Not everyone needs divorce counseling when going through a divorce. Maybe they have a stellar support system through friends and family, or just have an easier time adjusting. That doesn’t mean that you have to do it alone. There’s nothing wrong with reaching out for a little extra support. You deserve the best mental and physical health, and sometimes a counselor can be the most effective avenue to getting there.
If you’re still on the fence about coming to divorce counseling, look at your life before the prospect of divorce came up, and look at it now. Obviously, it’ll be different, and probably not in all positive ways. But has there been significant impairment in areas of your life that shouldn’t have been severely changed? For example, some signs that might suggest divorce has taken too big of a toll include:
- The feeling of drowning under all the pressure, stress, or high emotions
- Reduced pleasure in activities you once enjoyed
- Changes in sleep patterns
- Unusual high levels of anger, depression, or anxiety
- Suicidal thoughts
- Withdrawal from social events and contact with friends/family
- Unusual eating habits (loss of appetite or uncontrollable eating)
- Inability or impairment of ability to perform basic or essential tasks
- The divorce process getting “stuck”, or the inability to effectively communicate with your partner.
These are just a few of the many signs that divorce has taken on a life of its own and is negatively affecting your life in ways it doesn’t have to. Thriveworks Decatur will be here for you no matter what.
What About the Kids?
If you are a parent going through a divorce, your child’s wellbeing is probably on the forefront of your mind. There are a lot of negative stereotypes around divorces that involve children. But research has shown that in many situations two good homes are better than one bad home. Yes, divorce will most likely be difficult on your child. But they can still thrive.
Thriveworks Decatur offers counseling for children and adolescents going through a divorce. It is a confusing time and our counselors strive to create a nonjudgmental space for them to process their emotions and progress forward. They may be feeling hurt, abandonment, or guilt. We understand that is not at all your intention as a parent, and always try to strengthen the parent-child relationship in whatever way we can.

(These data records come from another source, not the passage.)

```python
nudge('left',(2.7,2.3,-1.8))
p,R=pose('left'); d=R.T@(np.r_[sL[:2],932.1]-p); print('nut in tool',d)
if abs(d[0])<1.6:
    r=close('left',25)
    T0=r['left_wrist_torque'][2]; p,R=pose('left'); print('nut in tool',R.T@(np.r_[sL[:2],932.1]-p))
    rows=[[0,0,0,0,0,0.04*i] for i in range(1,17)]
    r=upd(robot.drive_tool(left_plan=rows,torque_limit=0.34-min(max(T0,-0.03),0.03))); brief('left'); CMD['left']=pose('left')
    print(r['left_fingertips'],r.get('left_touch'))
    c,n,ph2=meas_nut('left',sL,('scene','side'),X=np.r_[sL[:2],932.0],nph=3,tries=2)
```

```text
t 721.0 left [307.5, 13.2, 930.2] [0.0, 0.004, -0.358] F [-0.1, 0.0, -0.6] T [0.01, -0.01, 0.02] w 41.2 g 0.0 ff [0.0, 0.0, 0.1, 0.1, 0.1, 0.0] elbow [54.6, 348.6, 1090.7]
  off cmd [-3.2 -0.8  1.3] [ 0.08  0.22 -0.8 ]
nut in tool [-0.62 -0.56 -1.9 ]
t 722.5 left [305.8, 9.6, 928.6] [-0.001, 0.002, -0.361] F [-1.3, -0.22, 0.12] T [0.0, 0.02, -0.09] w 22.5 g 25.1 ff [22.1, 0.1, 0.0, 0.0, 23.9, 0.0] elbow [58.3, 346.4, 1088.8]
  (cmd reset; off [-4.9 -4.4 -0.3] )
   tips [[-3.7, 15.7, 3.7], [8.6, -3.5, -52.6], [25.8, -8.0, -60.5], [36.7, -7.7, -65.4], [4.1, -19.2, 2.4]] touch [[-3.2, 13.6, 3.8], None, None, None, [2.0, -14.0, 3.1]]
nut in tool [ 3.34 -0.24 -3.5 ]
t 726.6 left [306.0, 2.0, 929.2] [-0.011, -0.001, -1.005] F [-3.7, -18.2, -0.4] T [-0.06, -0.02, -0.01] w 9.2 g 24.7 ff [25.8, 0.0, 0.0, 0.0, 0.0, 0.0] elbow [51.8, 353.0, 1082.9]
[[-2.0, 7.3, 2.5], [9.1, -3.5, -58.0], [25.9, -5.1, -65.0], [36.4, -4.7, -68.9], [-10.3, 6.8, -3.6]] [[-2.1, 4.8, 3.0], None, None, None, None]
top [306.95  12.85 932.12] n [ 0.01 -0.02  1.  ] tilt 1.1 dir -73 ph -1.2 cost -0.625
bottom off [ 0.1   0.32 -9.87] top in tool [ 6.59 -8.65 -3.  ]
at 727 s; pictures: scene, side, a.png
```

Your child deserves all your love and attention, but with so much going on in a divorce, that can be hard to give. That is where a Thriveworks Decatur counselor can also step in and provide a needed support system for your child. At the end of the day, your relationship with your child doesn’t have to suffer. You can still have a loving, healthy relationship after a divorce.
What About Co-Parenting?
One of the biggest concerns after a divorce is learning how to co-parent. It is a difficult balance to learn! But it is entirely possible. After a divorce, relationships may already be strained, and learning a whole new style of parenting may not be easy. Thriveworks Decatur can work with both parents as you adjust to this new style. We can answer questions, coach you through it, and help you work through any issues that arise.
Co-parenting isn’t any less important than regular parenting. It can just take some time to learn and implement effectively. You are not a bad parent for needing some help co-parenting. Most do! Let us be your guide as we walk together towards a happier, healthier relationship.
Divorces are hard, there is no way around that fact. But they don’t have to be impossible. With a little help from Thriveworks Decatur, you and your family can still thrive after a divorce.